The always informative Jane Lear, former senior editor at Gourmet and author of several cookbooks, (who recently had some interesting things to say about coconut oil), was asked why brominated vegetable oil can be found in some citrus drinks like Orange Crush and Mountain Dew.

Jane disclosed that brominated vegetable oil — called BVO for short — is vegetable oil derived from soybean or corn that is bonded with the element bromine.

Oh, and BVO is also a patented flame retardant chemical.

BVO is banned in food throughout Europe and Japan, yet BVO has been added to sodas for decades in North America. According to Environmental Health News, some scientists have a renewed interest in BVO which is found in 10 percent of sodas in the United States.

Why? Because the FDA limit for brominated oil in sodas is based on outdated data from the 1970s, so scientists say the chemical deserves a fresh look. Their concern is that it accumulates in tissues, and may have the same effects as brominated flame retardants.

Based on data from the early studies, the FDA removed brominated vegetable oil from its Generally Recognized as Safe (GRAS) list for flavor additives in 1970, but BVO was reinstated after studies from an industry group from 1971 to 1974 supposedly demonstrated a level of safety.

Then in 1977, the FDA approved the interim use of BVO in fruit-flavored beverages.

“Aside from these reports, the scientific data is scarce,” said Walter Vetter, a food chemist at Germany’s University of Hohenheim and author of a recent, but unpublished, study on BVO in European soda imports.

“I am no toxicologist, but I think that the toxic evaluation of chemicals has been improved since then,” Vetter added.

Some drinks with BVO listed in their ingredients are Mountain Dew, Squirt, Fanta Orange, Sunkist Pineapple, Gatorade Thirst Quencher Orange, Powerade Strawberry Lemonade and Fresca Original Citrus.

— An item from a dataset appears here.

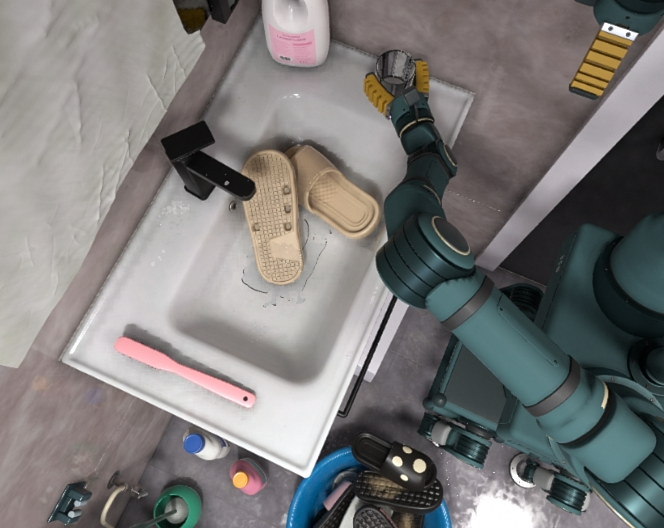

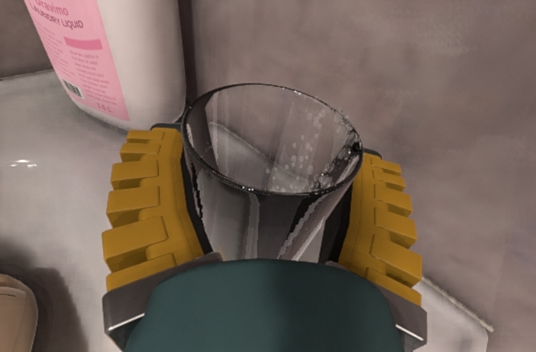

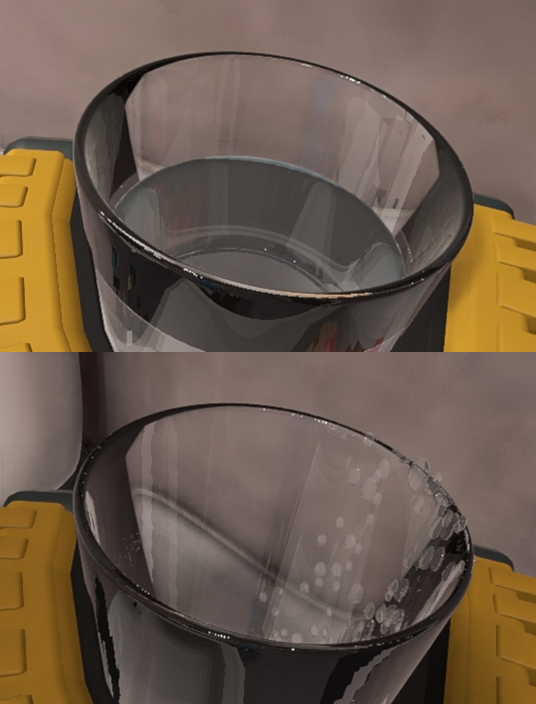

In Mountain Dew, brominated vegetable oil is listed next-to-last, between disodium EDTA and Yellow 5.

Environmental Health News writer Brett Israel suggests toxicity testing has changed dramatically in the past few decades, and adds that multiple generations of animals now can be tested for neurodevelopmental, hormonal and reproductive changes that weren’t imagined in the 1970s and early 1980s.

Research has shown that brominated flame retardants are building up in people’s bodies globally, including in breast milk.

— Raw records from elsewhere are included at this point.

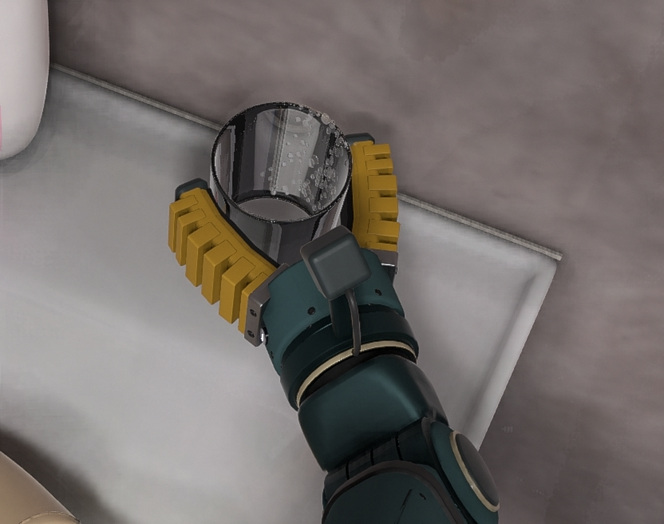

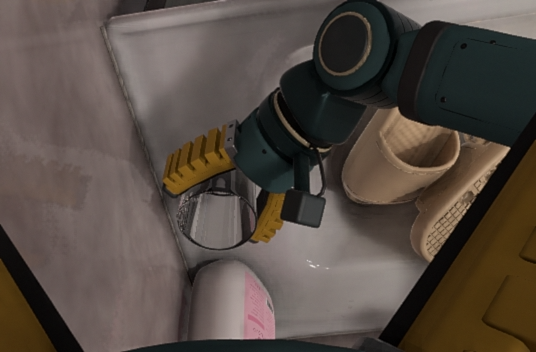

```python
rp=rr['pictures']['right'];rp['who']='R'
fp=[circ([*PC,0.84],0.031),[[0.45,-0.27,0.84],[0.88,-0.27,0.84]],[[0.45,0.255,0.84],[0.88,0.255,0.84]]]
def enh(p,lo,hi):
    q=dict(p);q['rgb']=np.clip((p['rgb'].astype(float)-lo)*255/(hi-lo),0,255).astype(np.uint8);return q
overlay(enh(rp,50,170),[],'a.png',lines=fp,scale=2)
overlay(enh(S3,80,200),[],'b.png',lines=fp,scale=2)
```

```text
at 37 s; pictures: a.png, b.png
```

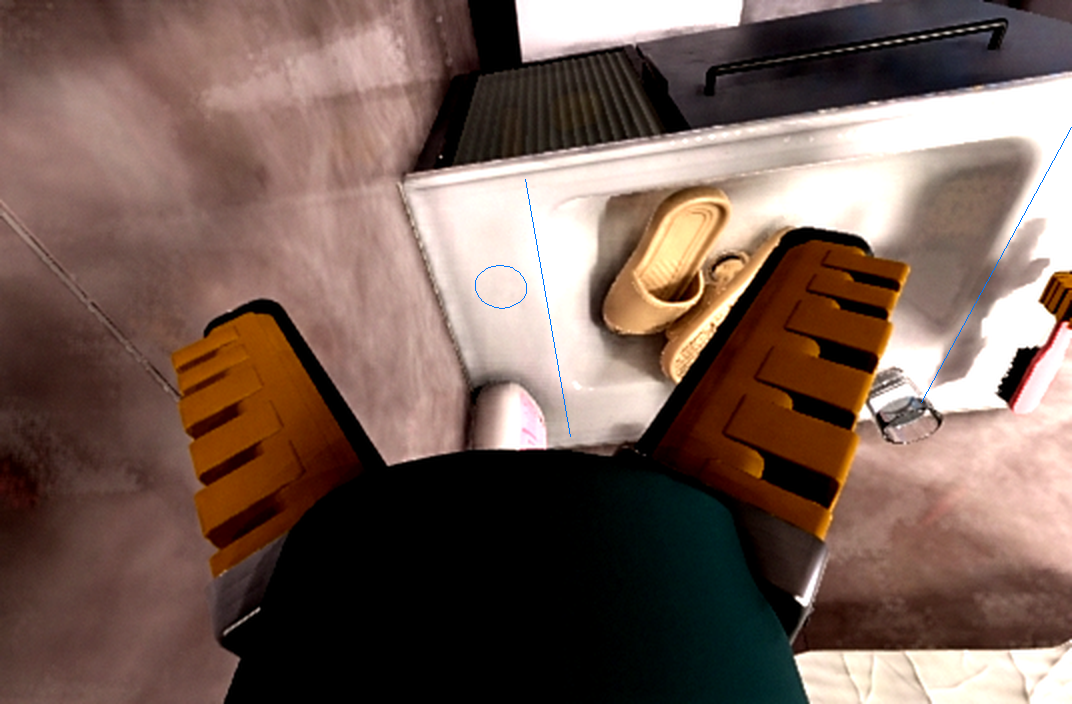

Heather Stapleton, an environmental chemist at Duke University who specializes in studying brominated compounds said the concern is that BVO has the behavior, and potential health effects similar to brominated flame retardants.

“Compounds like these that are in widespread use probably should be reexamined periodically with newer technologies to ensure that there aren’t effects that would have been missed by prior methods,” said Charles Vorhees, a toxicologist at Cincinnati Children’s Hospital Medical Center, who studied BVO’s neurological effects in the early 1980s.

“I think BVO is the kind of compound that probably warrants some reexamination,” said Vorhees.

Case Studies

Why is Flame-Retardant in Your Soda?Condensed from Environmental Health News:

Data in rats show that BVO could be toxic. A 1971 study by Canadian researchers found that rats fed a diet containing 0.5 percent brominated oils grew heavy hearts and developed lesions in their heart muscle.

In a later study, in 1983, rats fed the same oils had behavioral problems, and those fed 1 percent BVO had trouble conceiving. At 2 percent, they were unable to reproduce.

In 1997, emergency room doctors at University of California, Davis reported a patient with severe bromine intoxication from drinking two to four liters of orange soda every day. He developed headaches, fatigue, ataxia (loss of muscle coordination) and memory loss.

In a 2003 case reported in Ohio, a 63-year-old man developed ulcers on his swollen hands after drinking eight liters of Red Rudy Squirt every day for several months. The man was diagnosed with bromoderma, a rare skin hypersensitivity to bromine exposure. The patient quit drinking the brominated soft drink and months later recovered.